JuncNet: A Deep Neural Network for Road Junction Disambiguation for Autonomous Vehicles
This addresses a critical safety issue for autonomous vehicles in urban environments where GPS fails, though it is an incremental improvement over existing vision-based methods.
The paper tackles the problem of GPS unreliability at road junctions for autonomous vehicles by proposing JuncNet, a deep convolutional neural network for vision-based junction disambiguation, achieving high accuracy and validated experimentally on real roads.

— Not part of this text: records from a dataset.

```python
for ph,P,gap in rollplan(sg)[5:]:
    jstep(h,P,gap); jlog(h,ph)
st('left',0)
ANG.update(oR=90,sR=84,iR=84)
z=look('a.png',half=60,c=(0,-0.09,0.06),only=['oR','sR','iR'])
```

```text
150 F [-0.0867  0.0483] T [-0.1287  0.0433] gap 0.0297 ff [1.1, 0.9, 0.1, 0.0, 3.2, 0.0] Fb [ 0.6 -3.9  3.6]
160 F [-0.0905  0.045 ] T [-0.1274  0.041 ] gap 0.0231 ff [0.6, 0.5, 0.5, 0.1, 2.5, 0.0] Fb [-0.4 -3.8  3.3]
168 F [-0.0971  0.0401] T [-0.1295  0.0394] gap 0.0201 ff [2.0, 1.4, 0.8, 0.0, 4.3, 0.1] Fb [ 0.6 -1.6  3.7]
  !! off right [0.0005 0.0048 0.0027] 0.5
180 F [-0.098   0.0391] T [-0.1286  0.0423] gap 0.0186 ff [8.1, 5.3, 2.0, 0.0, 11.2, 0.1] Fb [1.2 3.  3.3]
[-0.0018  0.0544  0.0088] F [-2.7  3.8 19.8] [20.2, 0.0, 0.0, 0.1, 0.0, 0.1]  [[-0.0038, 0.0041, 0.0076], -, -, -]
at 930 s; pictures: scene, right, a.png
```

With a great amount of research going on in the field of autonomous vehicles or self-driving cars, there has been considerable progress in road detection and tracking algorithms. Most of these algorithms use GPS to handle road junctions and its subsequent decisions. However, there are places in the urban environment where it becomes difficult to get GPS fixes which render the junction decision handling erroneous or possibly risky. Vision-based junction detection, however, does not have such problems. This paper proposes a novel deep convolutional neural network architecture for disambiguation of junctions from roads with a high degree of accuracy. This network is benchmarked against other well known classifying network architectures like AlexNet and VGGnet. Further, we discuss a potential road navigation methodology which uses the proposed network model. We conclude by performing an experimental validation of the trained network and the navigational method on the roads of the Indian Institute of Science (IISc).